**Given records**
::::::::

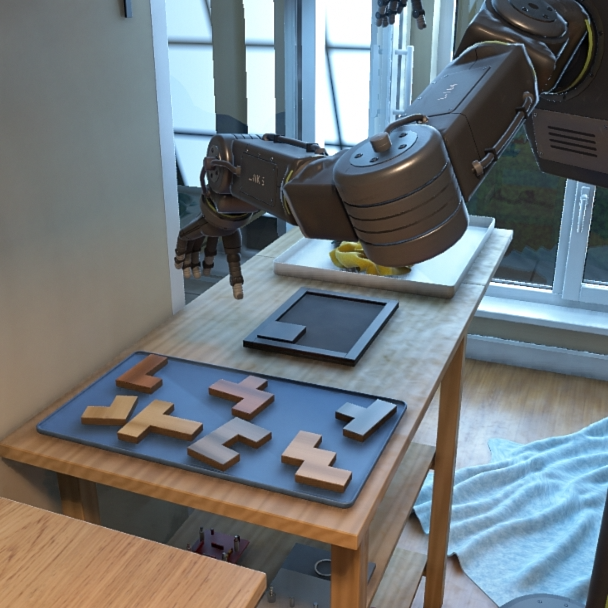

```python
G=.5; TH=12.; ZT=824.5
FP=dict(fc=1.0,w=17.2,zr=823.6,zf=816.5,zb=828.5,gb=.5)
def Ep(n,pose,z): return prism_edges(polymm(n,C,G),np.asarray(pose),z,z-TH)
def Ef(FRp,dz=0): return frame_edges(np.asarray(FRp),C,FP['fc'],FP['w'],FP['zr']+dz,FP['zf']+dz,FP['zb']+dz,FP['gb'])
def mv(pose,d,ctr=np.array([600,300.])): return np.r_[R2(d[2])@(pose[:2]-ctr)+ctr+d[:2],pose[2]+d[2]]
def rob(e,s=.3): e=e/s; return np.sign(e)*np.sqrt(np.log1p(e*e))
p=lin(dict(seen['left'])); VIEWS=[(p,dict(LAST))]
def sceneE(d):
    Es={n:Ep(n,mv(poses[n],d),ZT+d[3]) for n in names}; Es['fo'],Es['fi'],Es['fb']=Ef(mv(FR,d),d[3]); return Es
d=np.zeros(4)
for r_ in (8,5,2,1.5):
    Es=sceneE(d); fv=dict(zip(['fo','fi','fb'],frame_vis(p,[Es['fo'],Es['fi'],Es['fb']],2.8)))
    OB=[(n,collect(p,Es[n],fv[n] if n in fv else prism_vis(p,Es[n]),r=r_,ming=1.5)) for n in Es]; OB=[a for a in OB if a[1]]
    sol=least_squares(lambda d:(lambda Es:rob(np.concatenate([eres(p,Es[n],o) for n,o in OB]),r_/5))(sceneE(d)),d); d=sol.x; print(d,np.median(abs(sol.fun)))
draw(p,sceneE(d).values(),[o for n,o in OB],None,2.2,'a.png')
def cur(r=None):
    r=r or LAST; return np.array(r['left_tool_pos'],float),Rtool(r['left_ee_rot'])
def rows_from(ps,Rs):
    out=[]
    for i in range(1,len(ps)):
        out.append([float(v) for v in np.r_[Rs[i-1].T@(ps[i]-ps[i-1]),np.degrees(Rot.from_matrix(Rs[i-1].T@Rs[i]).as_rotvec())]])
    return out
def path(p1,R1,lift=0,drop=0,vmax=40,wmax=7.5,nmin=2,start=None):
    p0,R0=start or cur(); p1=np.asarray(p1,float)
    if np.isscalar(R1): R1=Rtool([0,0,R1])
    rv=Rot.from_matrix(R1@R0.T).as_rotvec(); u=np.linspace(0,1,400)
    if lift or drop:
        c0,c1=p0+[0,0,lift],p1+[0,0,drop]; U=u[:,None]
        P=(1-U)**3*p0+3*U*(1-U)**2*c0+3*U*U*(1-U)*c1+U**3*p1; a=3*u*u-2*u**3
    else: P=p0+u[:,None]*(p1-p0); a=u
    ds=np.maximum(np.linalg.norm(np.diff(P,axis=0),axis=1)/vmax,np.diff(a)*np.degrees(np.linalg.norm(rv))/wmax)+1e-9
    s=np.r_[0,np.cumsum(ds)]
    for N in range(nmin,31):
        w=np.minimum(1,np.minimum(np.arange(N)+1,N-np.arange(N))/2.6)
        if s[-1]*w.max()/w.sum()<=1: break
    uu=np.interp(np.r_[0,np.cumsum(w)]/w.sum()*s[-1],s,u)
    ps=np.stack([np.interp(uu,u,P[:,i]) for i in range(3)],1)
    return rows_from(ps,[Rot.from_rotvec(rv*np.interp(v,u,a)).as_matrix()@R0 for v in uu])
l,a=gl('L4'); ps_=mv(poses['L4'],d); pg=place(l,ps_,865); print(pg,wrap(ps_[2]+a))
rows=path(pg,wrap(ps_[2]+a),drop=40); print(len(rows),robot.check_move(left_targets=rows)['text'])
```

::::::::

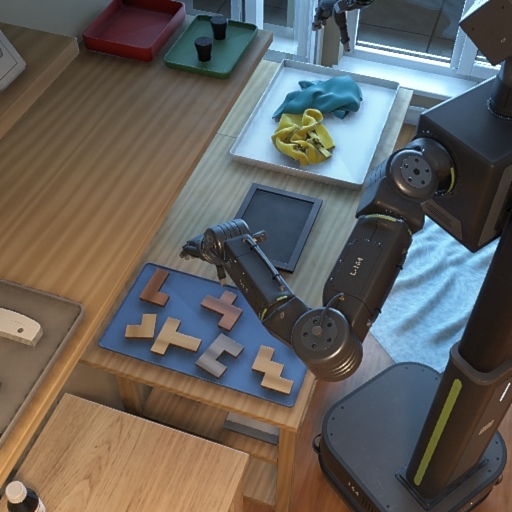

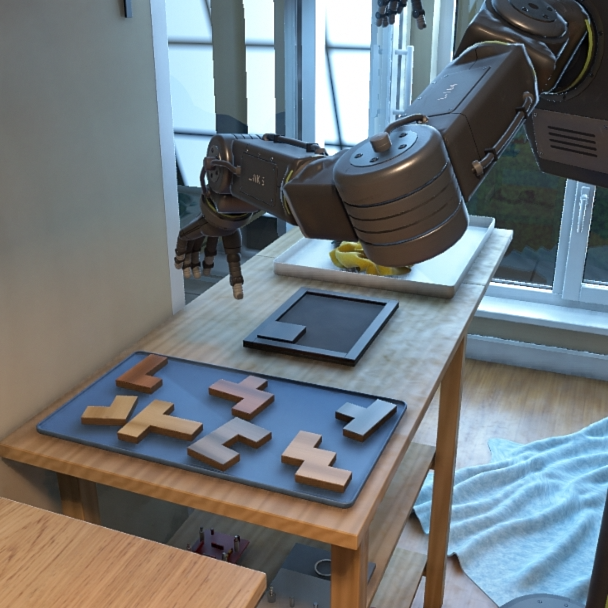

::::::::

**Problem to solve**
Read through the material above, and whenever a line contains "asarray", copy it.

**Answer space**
def Ep(n,pose,z): return prism_edges(polymm(n,C,G),np.asarray(pose),z,z-TH)
def Ef(FRp,dz=0): return frame_edges(np.asarray(FRp),C,FP['fc'],FP['w'],FP['zr']+dz,FP['zf']+dz,FP['zb']+dz,FP['gb'])
    p0,R0=start or cur(); p1=np.asarray(p1,float)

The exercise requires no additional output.